The Treatment of Riba in Western Literature

As we know, Islamic Economic System prohibit the payment of interest in the borrower- lender relationship and replace with profit/loss sharing financial instruments. Generally, there has been an implicit assumption by Islamic writers that the prohibition of interest is special to Islamic literature.
In truth, its advocacy has been a feature of both religious teachings and nonreligious literature over several decades. This article will classified the major arguments against interest in Western literature in terms of the relationship between interest, charitable deeds and social divisions, the preferred use of money, the effects upon work effort and the time dimension. In truth, there is little in contemporary economic literature which is fundamentally opposed to interest payments. Historically, interest has been opposed in the social divisions since it creates hardship to borrowers.
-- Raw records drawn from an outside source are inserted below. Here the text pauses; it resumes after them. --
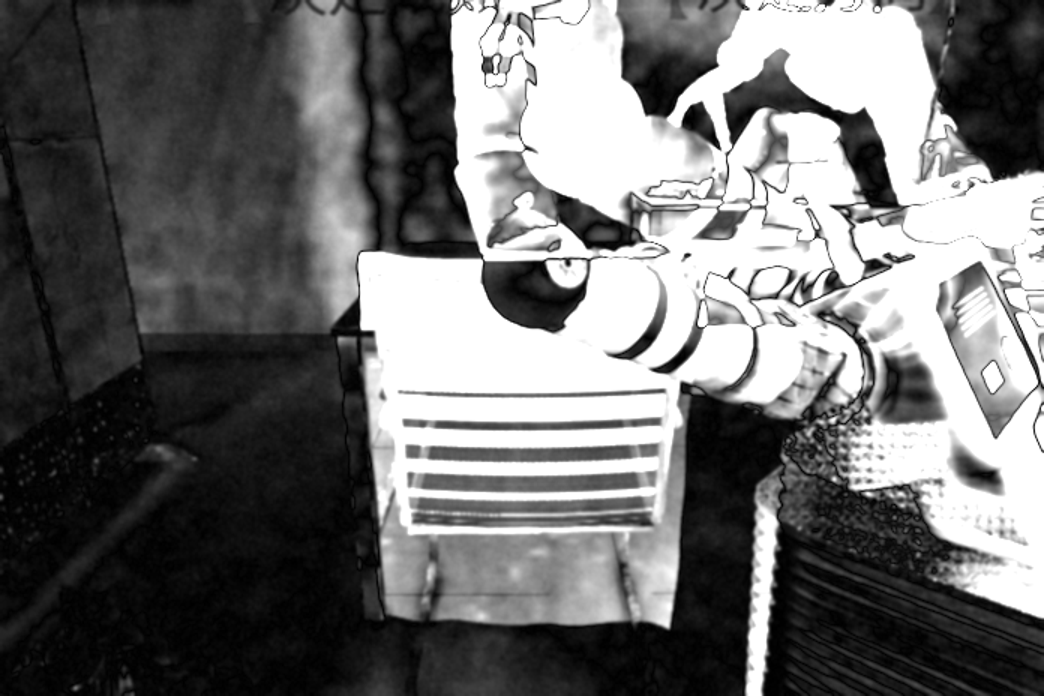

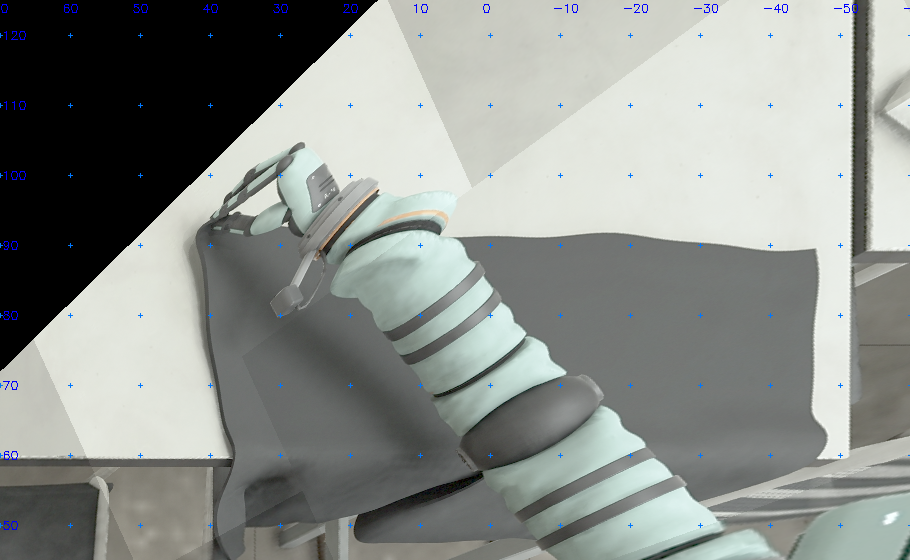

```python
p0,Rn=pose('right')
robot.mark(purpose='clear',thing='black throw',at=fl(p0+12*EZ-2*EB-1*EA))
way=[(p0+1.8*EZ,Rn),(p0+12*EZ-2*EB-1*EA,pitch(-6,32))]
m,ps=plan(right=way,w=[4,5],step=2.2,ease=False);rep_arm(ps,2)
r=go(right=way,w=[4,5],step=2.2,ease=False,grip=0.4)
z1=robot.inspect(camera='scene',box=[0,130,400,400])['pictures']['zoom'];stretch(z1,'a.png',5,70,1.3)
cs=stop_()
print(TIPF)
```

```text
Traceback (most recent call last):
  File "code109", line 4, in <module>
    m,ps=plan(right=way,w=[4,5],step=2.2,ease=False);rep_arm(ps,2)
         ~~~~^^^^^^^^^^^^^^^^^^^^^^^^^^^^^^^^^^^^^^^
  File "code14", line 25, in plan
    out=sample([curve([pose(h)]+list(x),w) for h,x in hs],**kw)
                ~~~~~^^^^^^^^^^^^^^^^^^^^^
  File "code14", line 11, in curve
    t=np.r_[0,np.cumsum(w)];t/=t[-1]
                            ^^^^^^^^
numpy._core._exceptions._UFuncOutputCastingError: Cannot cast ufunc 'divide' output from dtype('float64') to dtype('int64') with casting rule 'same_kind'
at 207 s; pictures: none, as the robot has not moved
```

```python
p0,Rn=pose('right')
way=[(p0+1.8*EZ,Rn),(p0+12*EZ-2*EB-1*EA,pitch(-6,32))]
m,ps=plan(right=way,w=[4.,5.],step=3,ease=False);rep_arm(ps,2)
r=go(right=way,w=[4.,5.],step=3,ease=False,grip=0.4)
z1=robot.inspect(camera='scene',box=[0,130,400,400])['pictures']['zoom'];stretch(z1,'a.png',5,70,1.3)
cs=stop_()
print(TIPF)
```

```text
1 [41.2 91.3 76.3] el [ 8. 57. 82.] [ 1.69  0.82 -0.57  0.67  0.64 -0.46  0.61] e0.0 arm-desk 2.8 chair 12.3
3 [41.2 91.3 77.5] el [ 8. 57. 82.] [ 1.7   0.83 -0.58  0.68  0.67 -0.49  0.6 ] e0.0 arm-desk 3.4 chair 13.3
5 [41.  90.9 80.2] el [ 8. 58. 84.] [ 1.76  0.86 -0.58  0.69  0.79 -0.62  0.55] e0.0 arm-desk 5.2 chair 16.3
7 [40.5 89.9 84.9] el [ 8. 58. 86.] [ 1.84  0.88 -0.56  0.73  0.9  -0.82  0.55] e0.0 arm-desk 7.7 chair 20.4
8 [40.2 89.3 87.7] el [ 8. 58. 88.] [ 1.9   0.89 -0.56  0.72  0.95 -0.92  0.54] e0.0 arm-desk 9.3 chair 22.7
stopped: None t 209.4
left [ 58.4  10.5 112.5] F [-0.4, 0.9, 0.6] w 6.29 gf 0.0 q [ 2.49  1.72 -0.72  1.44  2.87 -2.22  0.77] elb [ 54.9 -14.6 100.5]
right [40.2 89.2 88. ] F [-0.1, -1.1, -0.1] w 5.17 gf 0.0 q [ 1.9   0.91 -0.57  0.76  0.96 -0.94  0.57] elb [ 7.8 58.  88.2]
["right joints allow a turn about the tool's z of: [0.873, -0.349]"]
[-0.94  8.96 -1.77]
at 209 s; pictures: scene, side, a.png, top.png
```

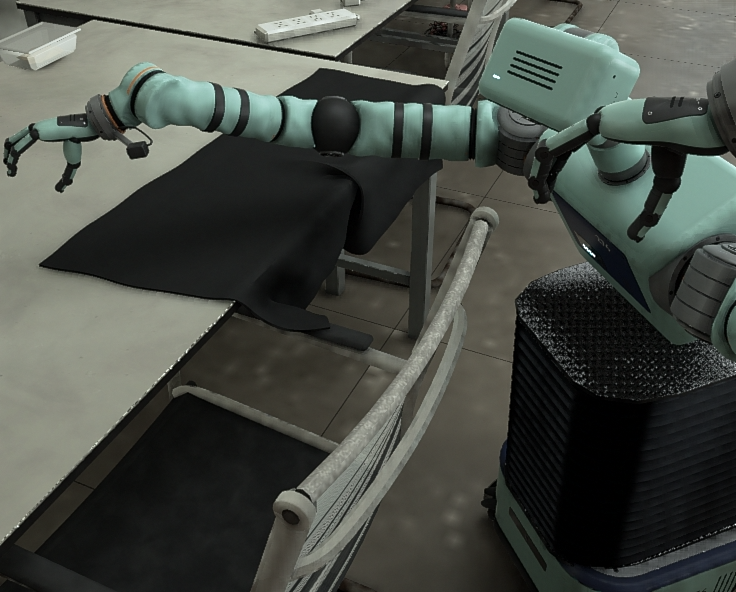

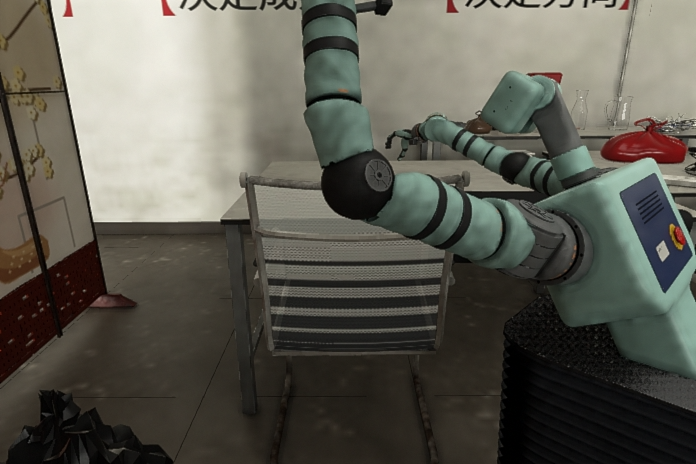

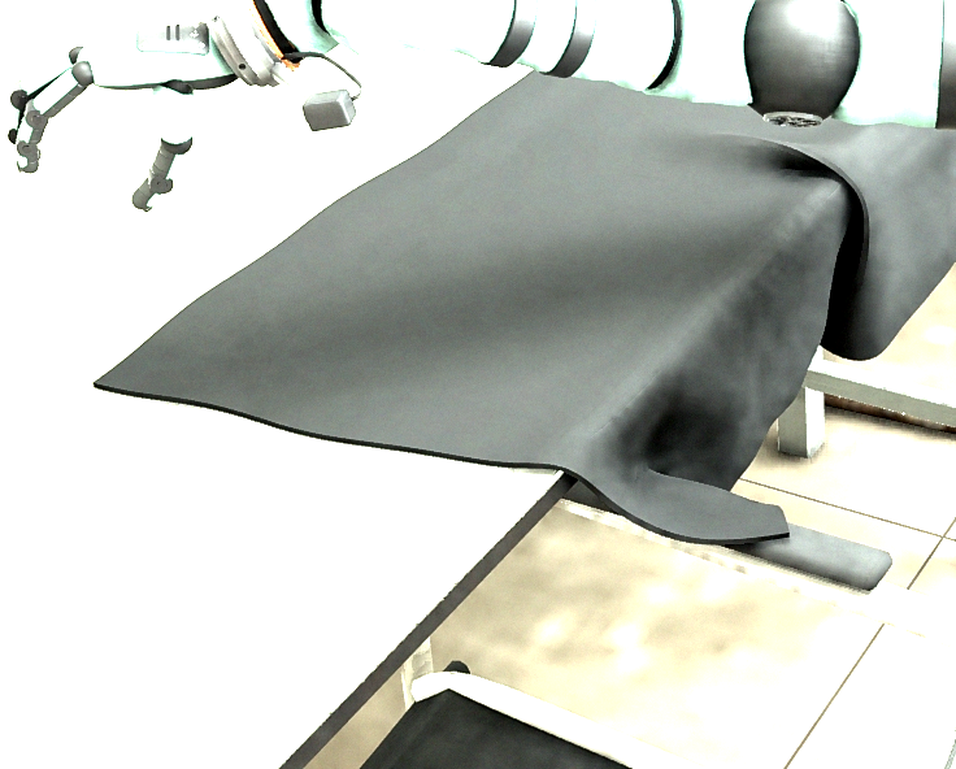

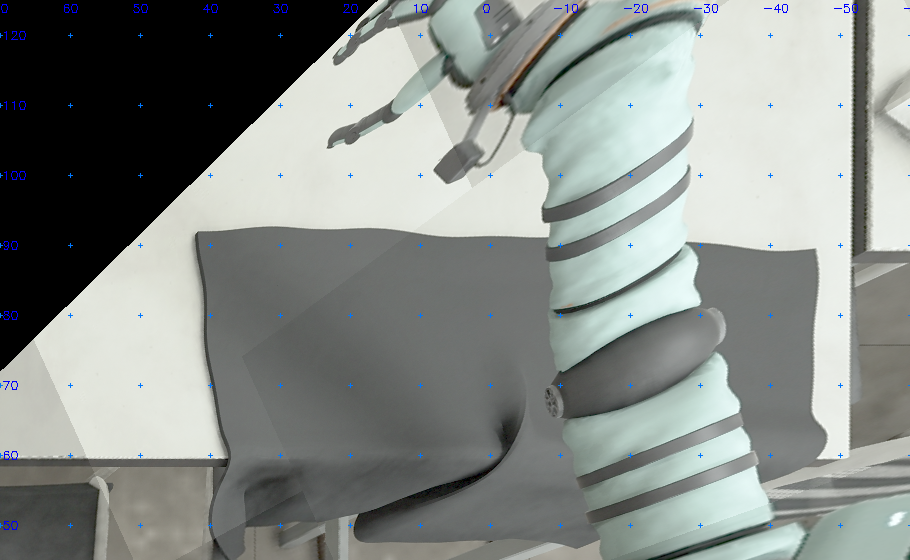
For instance, the Old Testament recommends loans to the poor free of interest and loans need to be cancelled every seventh year except loans to foreigners. The Old Testament in turn was a major influence upon Jewish and Christian opposition to interest and may have been, many centuries ago, the original reason for the Koran's dismissal of usury. Many people treat interest as a tool to gain profit from those who in needs since a borrower must be in need so they did not have any option to choose. However,now lending on interest is a blame action, for a person who borrows is not use to buy unimportant things but is obviously in need, and since he is compelled to pay the interest as well as the capital, he must necessarily be in the utmost straits. There has also been a recognized in Western literature that interest is unearned income in the sense that no work effort is required. There is less convincing an argument against interest is the view, found for example in Aristotle, that money should only
function as a medium of exchange and not also as a store of value .This view is also present in Aquinas where interest undermines the stability of money as a measure of value, by ascribing different, time-dependent values to the money supply. Others have more recently accused interest as creating instability in the velocity of circulation of money, of affecting aggregate spending and adding to economic fluctuations.